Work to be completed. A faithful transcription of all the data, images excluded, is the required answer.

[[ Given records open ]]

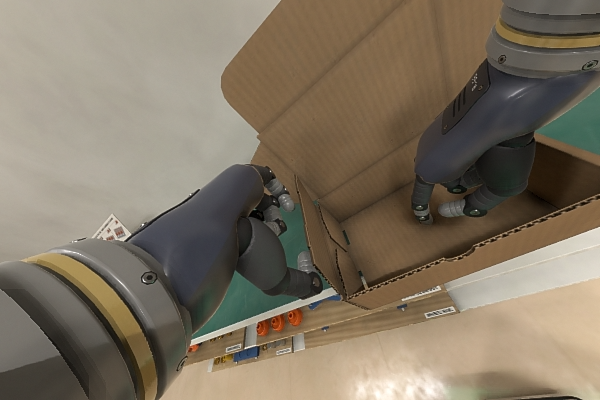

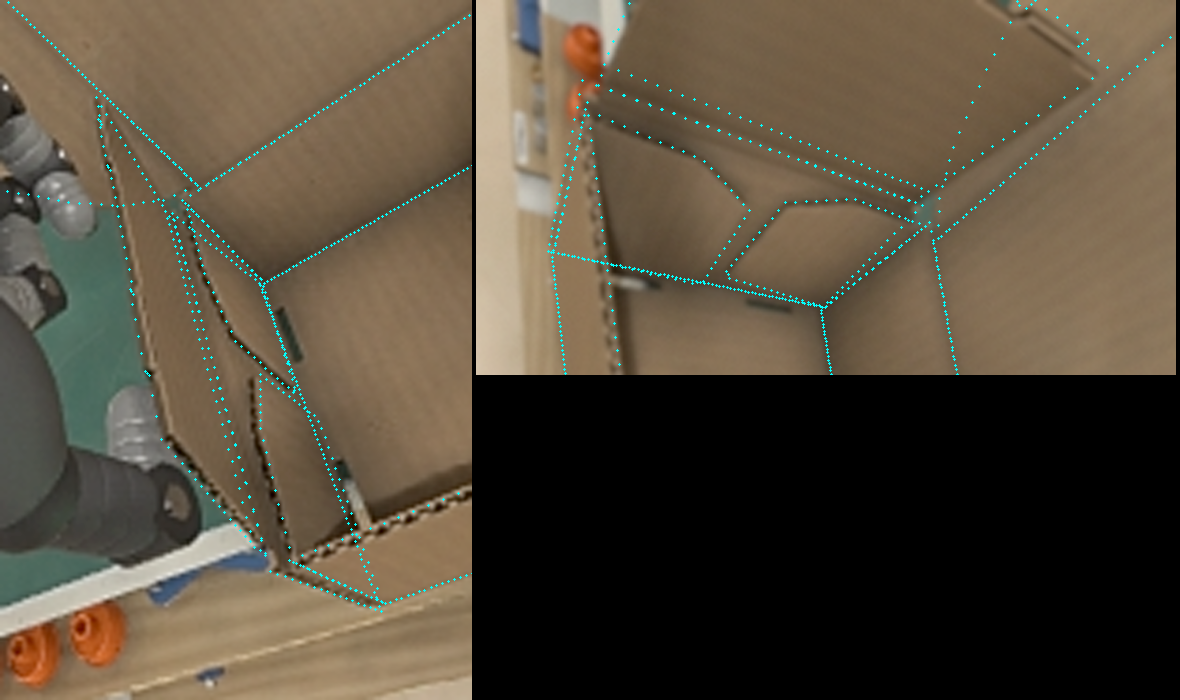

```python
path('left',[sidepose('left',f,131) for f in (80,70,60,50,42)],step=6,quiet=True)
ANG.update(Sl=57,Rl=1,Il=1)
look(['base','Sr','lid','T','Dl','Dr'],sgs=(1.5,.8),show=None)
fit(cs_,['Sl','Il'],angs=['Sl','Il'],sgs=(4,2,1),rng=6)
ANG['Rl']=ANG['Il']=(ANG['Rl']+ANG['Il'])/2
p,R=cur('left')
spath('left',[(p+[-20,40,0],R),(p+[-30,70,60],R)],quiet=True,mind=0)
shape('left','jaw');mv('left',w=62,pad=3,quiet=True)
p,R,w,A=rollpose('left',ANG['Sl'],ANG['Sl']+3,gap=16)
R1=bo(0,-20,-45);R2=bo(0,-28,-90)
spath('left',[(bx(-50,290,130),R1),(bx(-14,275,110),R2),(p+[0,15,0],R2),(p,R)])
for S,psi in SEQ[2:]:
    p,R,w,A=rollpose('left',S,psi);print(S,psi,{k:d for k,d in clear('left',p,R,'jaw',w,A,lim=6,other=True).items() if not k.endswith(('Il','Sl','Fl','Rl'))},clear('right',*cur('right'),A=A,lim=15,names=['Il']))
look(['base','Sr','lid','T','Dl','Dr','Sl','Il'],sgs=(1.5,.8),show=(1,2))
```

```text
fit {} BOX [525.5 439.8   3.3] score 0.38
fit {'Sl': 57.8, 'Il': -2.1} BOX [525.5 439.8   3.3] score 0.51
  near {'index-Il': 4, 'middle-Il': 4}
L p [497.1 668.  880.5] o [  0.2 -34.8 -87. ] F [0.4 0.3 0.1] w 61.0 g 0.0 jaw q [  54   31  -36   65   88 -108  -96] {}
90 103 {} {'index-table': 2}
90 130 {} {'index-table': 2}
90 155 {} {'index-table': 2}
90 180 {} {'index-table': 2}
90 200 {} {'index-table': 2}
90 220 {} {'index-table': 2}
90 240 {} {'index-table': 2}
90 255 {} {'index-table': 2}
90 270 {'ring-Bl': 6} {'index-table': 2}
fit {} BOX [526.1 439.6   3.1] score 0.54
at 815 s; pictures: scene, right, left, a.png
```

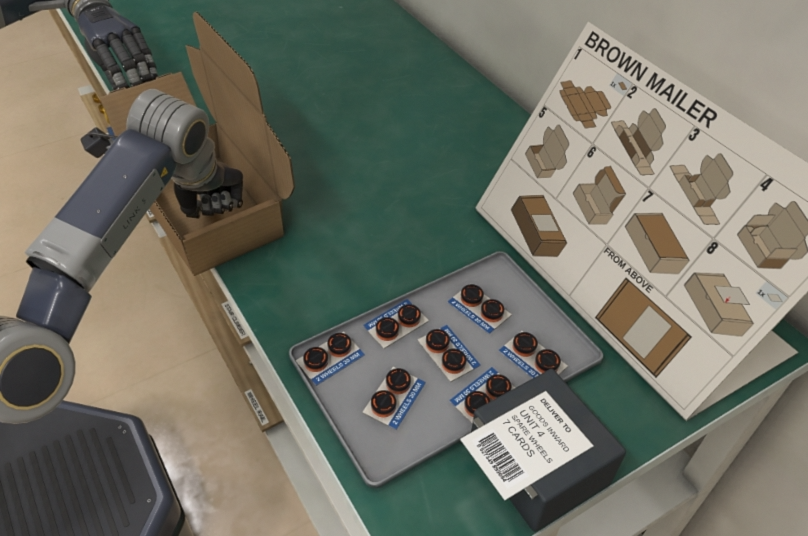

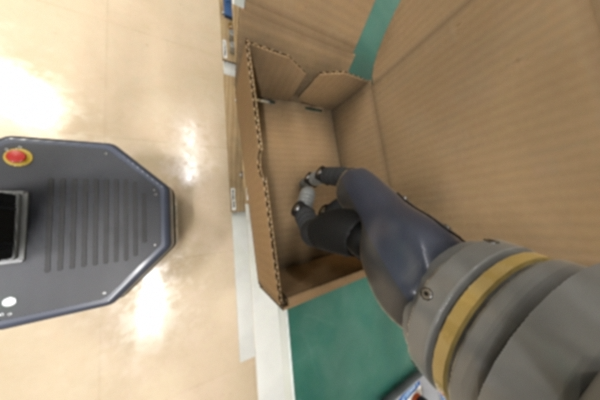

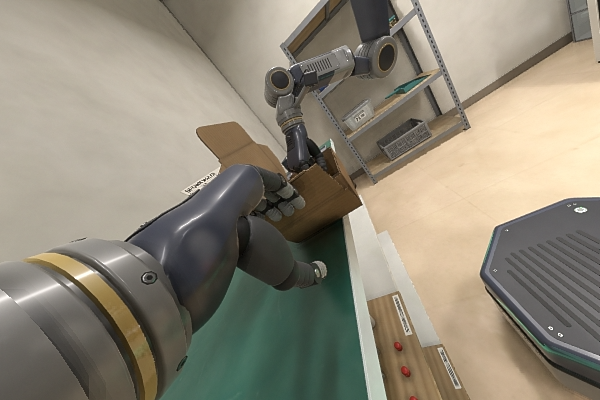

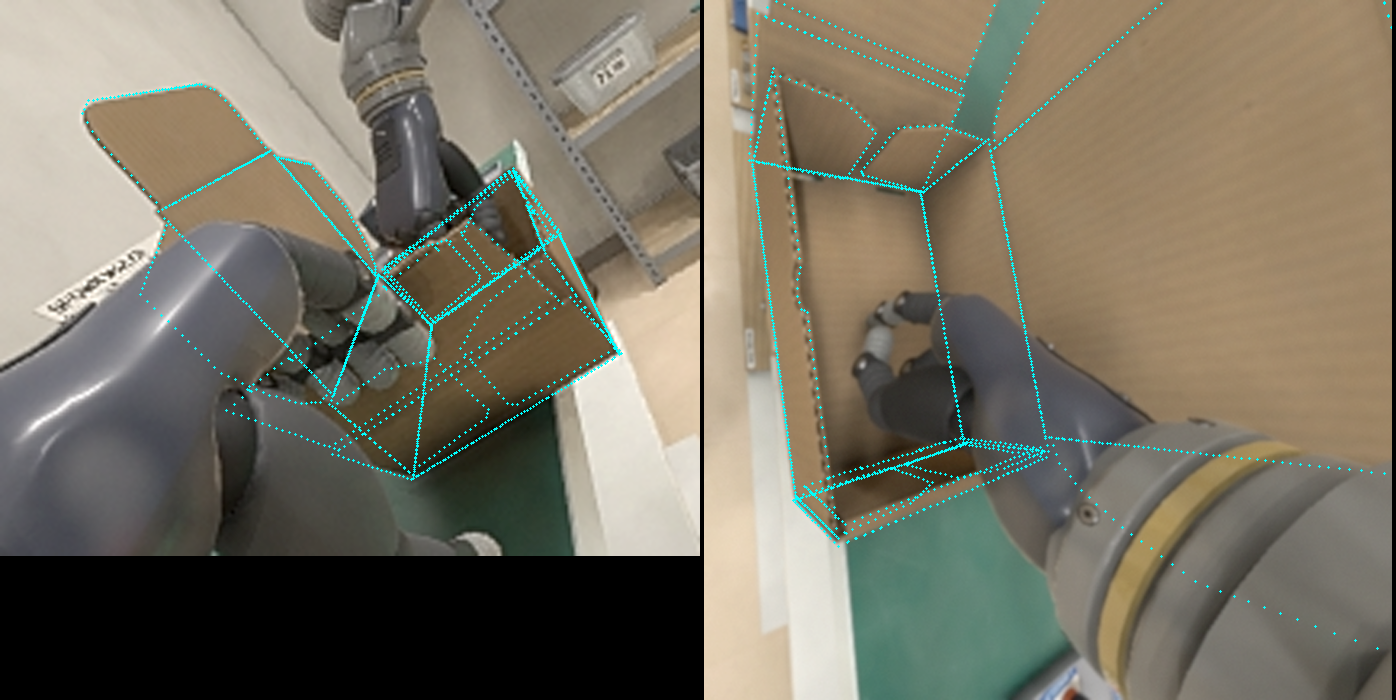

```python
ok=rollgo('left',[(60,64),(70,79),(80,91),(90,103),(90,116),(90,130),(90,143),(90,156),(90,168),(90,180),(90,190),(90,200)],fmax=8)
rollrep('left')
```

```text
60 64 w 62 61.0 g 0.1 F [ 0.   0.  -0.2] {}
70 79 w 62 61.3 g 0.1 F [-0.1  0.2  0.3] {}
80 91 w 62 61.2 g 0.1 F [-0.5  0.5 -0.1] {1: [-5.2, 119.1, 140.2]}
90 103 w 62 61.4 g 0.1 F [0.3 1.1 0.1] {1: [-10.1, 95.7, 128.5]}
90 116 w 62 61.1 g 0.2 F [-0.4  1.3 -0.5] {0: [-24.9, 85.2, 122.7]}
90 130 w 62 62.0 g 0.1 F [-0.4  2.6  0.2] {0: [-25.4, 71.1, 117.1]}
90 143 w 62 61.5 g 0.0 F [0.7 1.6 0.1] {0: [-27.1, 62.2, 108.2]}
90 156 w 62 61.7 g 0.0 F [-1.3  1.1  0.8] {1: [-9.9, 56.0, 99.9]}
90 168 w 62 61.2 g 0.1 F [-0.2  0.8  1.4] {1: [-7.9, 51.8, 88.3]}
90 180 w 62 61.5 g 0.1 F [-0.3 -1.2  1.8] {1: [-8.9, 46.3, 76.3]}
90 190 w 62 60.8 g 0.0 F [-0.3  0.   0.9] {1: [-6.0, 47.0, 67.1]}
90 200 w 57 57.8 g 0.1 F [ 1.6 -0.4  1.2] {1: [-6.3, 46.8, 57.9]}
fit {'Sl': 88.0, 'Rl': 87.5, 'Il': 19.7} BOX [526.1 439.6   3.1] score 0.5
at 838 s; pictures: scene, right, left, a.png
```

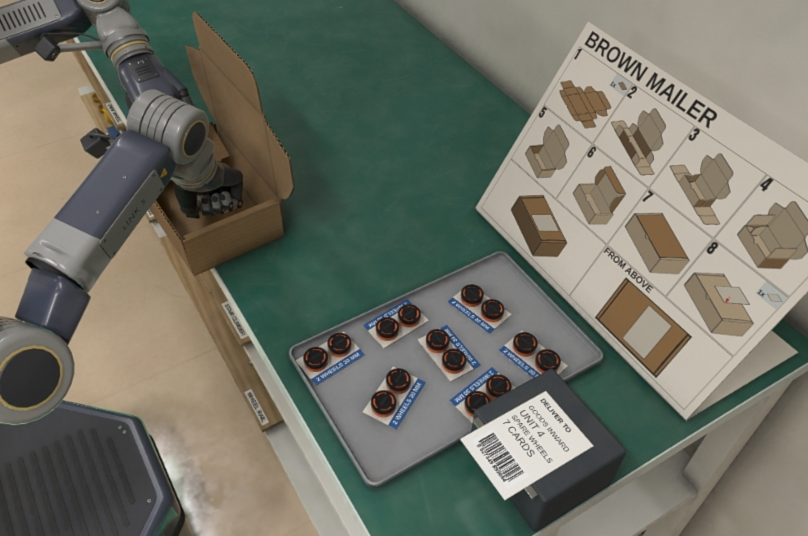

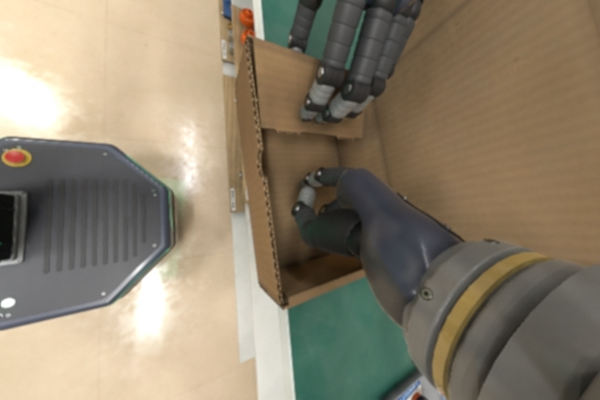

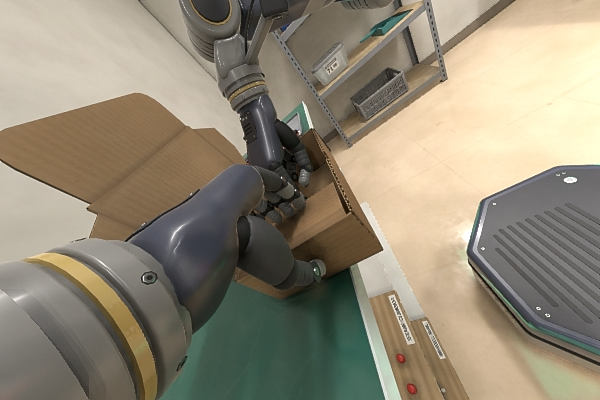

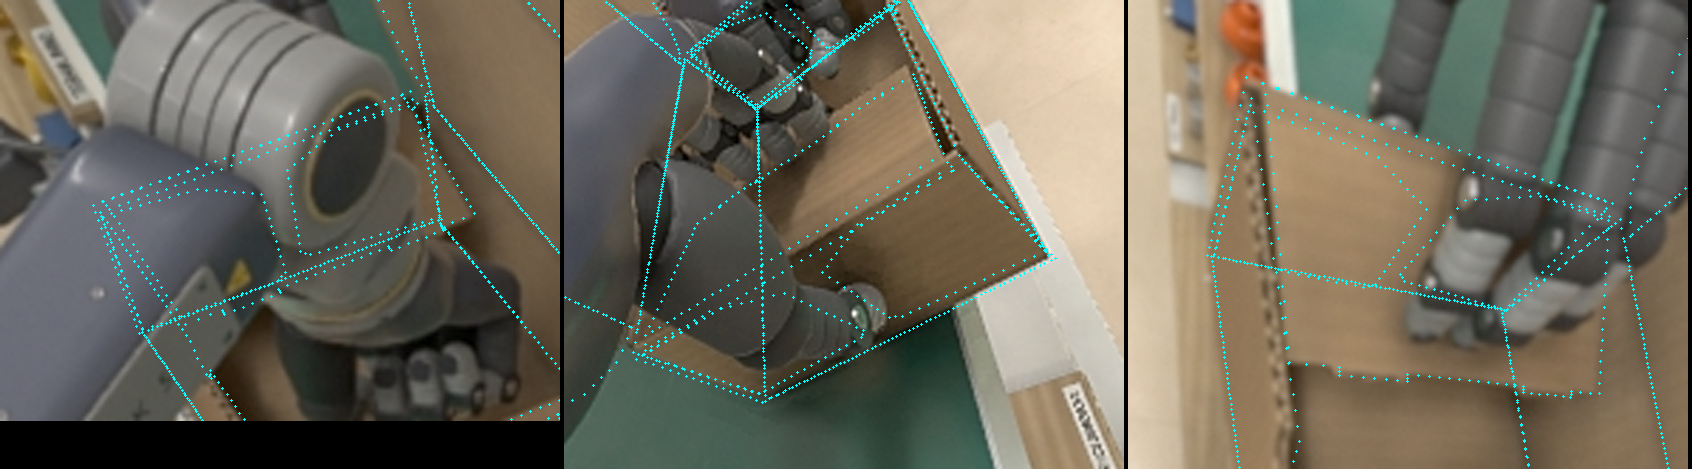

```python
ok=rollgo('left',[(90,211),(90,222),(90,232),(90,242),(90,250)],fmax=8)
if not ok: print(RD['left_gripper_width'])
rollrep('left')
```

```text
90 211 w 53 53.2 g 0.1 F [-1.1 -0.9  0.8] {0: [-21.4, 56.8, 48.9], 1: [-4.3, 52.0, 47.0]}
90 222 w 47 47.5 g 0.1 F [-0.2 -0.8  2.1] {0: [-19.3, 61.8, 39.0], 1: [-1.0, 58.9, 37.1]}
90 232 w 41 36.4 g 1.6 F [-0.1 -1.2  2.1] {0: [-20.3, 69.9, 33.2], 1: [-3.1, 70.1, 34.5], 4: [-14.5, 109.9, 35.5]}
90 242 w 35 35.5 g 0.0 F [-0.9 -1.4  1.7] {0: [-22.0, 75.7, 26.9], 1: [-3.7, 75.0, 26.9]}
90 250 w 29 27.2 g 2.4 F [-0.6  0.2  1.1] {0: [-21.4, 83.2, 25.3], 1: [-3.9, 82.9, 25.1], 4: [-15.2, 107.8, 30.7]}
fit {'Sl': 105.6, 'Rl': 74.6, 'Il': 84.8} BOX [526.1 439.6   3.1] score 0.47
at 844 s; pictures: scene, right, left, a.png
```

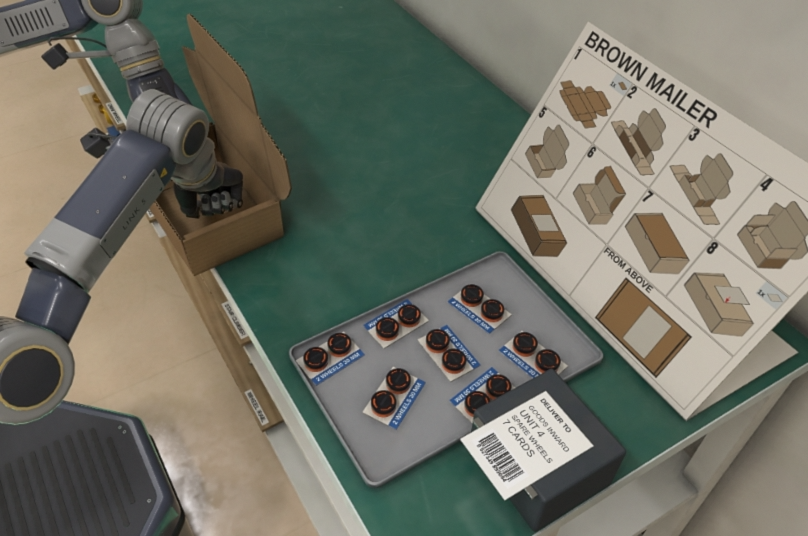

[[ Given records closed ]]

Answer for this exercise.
```python
path('left',[sidepose('left',f,131) for f in (80,70,60,50,42)],step=6,quiet=True)
ANG.update(Sl=57,Rl=1,Il=1)
look(['base','Sr','lid','T','Dl','Dr'],sgs=(1.5,.8),show=None)
fit(cs_,['Sl','Il'],angs=['Sl','Il'],sgs=(4,2,1),rng=6)
ANG['Rl']=ANG['Il']=(ANG['Rl']+ANG['Il'])/2
p,R=cur('left')
spath('left',[(p+[-20,40,0],R),(p+[-30,70,60],R)],quiet=True,mind=0)
shape('left','jaw');mv('left',w=62,pad=3,quiet=True)
p,R,w,A=rollpose('left',ANG['Sl'],ANG['Sl']+3,gap=16)
R1=bo(0,-20,-45);R2=bo(0,-28,-90)
spath('left',[(bx(-50,290,130),R1),(bx(-14,275,110),R2),(p+[0,15,0],R2),(p,R)])
for S,psi in SEQ[2:]:
    p,R,w,A=rollpose('left',S,psi);print(S,psi,{k:d for k,d in clear('left',p,R,'jaw',w,A,lim=6,other=True).items() if not k.endswith(('Il','Sl','Fl','Rl'))},clear('right',*cur('right'),A=A,lim=15,names=['Il']))
look(['base','Sr','lid','T','Dl','Dr','Sl','Il'],sgs=(1.5,.8),show=(1,2))
```

```text
fit {} BOX [525.5 439.8   3.3] score 0.38
fit {'Sl': 57.8, 'Il': -2.1} BOX [525.5 439.8   3.3] score 0.51
  near {'index-Il': 4, 'middle-Il': 4}
L p [497.1 668.  880.5] o [  0.2 -34.8 -87. ] F [0.4 0.3 0.1] w 61.0 g 0.0 jaw q [  54   31  -36   65   88 -108  -96] {}
90 103 {} {'index-table': 2}
90 130 {} {'index-table': 2}
90 155 {} {'index-table': 2}
90 180 {} {'index-table': 2}
90 200 {} {'index-table': 2}
90 220 {} {'index-table': 2}
90 240 {} {'index-table': 2}
90 255 {} {'index-table': 2}
90 270 {'ring-Bl': 6} {'index-table': 2}
fit {} BOX [526.1 439.6   3.1] score 0.54
at 815 s; pictures: scene, right, left, a.png
```





```python
ok=rollgo('left',[(60,64),(70,79),(80,91),(90,103),(90,116),(90,130),(90,143),(90,156),(90,168),(90,180),(90,190),(90,200)],fmax=8)
rollrep('left')
```

```text
60 64 w 62 61.0 g 0.1 F [ 0.   0.  -0.2] {}
70 79 w 62 61.3 g 0.1 F [-0.1  0.2  0.3] {}
80 91 w 62 61.2 g 0.1 F [-0.5  0.5 -0.1] {1: [-5.2, 119.1, 140.2]}
90 103 w 62 61.4 g 0.1 F [0.3 1.1 0.1] {1: [-10.1, 95.7, 128.5]}
90 116 w 62 61.1 g 0.2 F [-0.4  1.3 -0.5] {0: [-24.9, 85.2, 122.7]}
90 130 w 62 62.0 g 0.1 F [-0.4  2.6  0.2] {0: [-25.4, 71.1, 117.1]}
90 143 w 62 61.5 g 0.0 F [0.7 1.6 0.1] {0: [-27.1, 62.2, 108.2]}
90 156 w 62 61.7 g 0.0 F [-1.3  1.1  0.8] {1: [-9.9, 56.0, 99.9]}
90 168 w 62 61.2 g 0.1 F [-0.2  0.8  1.4] {1: [-7.9, 51.8, 88.3]}
90 180 w 62 61.5 g 0.1 F [-0.3 -1.2  1.8] {1: [-8.9, 46.3, 76.3]}
90 190 w 62 60.8 g 0.0 F [-0.3  0.   0.9] {1: [-6.0, 47.0, 67.1]}
90 200 w 57 57.8 g 0.1 F [ 1.6 -0.4  1.2] {1: [-6.3, 46.8, 57.9]}
fit {'Sl': 88.0, 'Rl': 87.5, 'Il': 19.7} BOX [526.1 439.6   3.1] score 0.5
at 838 s; pictures: scene, right, left, a.png
```





```python
ok=rollgo('left',[(90,211),(90,222),(90,232),(90,242),(90,250)],fmax=8)
if not ok: print(RD['left_gripper_width'])
rollrep('left')
```

```text
90 211 w 53 53.2 g 0.1 F [-1.1 -0.9  0.8] {0: [-21.4, 56.8, 48.9], 1: [-4.3, 52.0, 47.0]}
90 222 w 47 47.5 g 0.1 F [-0.2 -0.8  2.1] {0: [-19.3, 61.8, 39.0], 1: [-1.0, 58.9, 37.1]}
90 232 w 41 36.4 g 1.6 F [-0.1 -1.2  2.1] {0: [-20.3, 69.9, 33.2], 1: [-3.1, 70.1, 34.5], 4: [-14.5, 109.9, 35.5]}
90 242 w 35 35.5 g 0.0 F [-0.9 -1.4  1.7] {0: [-22.0, 75.7, 26.9], 1: [-3.7, 75.0, 26.9]}
90 250 w 29 27.2 g 2.4 F [-0.6  0.2  1.1] {0: [-21.4, 83.2, 25.3], 1: [-3.9, 82.9, 25.1], 4: [-15.2, 107.8, 30.7]}
fit {'Sl': 105.6, 'Rl': 74.6, 'Il': 84.8} BOX [526.1 439.6   3.1] score 0.47
at 844 s; pictures: scene, right, left, a.png
```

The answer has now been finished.